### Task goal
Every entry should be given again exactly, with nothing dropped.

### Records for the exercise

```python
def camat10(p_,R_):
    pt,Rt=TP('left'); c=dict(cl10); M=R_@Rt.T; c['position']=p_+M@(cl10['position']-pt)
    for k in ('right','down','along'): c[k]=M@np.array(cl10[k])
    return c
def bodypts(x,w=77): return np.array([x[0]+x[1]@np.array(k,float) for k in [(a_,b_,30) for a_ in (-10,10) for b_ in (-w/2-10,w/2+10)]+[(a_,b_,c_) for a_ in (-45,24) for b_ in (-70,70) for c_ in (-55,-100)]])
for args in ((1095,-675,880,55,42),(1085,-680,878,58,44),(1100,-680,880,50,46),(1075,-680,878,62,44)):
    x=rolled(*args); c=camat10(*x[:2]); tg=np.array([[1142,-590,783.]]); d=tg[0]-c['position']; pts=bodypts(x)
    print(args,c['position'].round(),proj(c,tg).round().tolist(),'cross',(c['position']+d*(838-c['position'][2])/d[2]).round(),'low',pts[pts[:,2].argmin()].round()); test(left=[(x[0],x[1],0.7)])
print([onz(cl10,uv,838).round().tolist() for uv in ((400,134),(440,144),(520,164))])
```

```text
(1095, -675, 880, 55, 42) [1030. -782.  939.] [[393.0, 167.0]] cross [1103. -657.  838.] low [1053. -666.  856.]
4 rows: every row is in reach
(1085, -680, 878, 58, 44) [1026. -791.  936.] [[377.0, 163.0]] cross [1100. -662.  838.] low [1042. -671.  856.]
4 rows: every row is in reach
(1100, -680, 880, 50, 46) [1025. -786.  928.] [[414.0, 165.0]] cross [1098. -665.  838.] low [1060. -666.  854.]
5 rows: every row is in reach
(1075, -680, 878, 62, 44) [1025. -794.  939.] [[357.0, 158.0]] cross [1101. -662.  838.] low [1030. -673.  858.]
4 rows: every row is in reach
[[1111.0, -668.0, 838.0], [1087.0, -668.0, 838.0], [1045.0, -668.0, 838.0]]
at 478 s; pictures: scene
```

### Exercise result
```python
def camat10(p_,R_):
    pt,Rt=TP('left'); c=dict(cl10); M=R_@Rt.T; c['position']=p_+M@(cl10['position']-pt)
    for k in ('right','down','along'): c[k]=M@np.array(cl10[k])
    return c
def bodypts(x,w=77): return np.array([x[0]+x[1]@np.array(k,float) for k in [(a_,b_,30) for a_ in (-10,10) for b_ in (-w/2-10,w/2+10)]+[(a_,b_,c_) for a_ in (-45,24) for b_ in (-70,70) for c_ in (-55,-100)]])
for args in ((1095,-675,880,55,42),(1085,-680,878,58,44),(1100,-680,880,50,46),(1075,-680,878,62,44)):
    x=rolled(*args); c=camat10(*x[:2]); tg=np.array([[1142,-590,783.]]); d=tg[0]-c['position']; pts=bodypts(x)
    print(args,c['position'].round(),proj(c,tg).round().tolist(),'cross',(c['position']+d*(838-c['position'][2])/d[2]).round(),'low',pts[pts[:,2].argmin()].round()); test(left=[(x[0],x[1],0.7)])
print([onz(cl10,uv,838).round().tolist() for uv in ((400,134),(440,144),(520,164))])
```

```text
(1095, -675, 880, 55, 42) [1030. -782.  939.] [[393.0, 167.0]] cross [1103. -657.  838.] low [1053. -666.  856.]
4 rows: every row is in reach
(1085, -680, 878, 58, 44) [1026. -791.  936.] [[377.0, 163.0]] cross [1100. -662.  838.] low [1042. -671.  856.]
4 rows: every row is in reach
(1100, -680, 880, 50, 46) [1025. -786.  928.] [[414.0, 165.0]] cross [1098. -665.  838.] low [1060. -666.  854.]
5 rows: every row is in reach
(1075, -680, 878, 62, 44) [1025. -794.  939.] [[357.0, 158.0]] cross [1101. -662.  838.] low [1030. -673.  858.]
4 rows: every row is in reach
[[1111.0, -668.0, 838.0], [1087.0, -668.0, 838.0], [1045.0, -668.0, 838.0]]
at 478 s; pictures: scene
```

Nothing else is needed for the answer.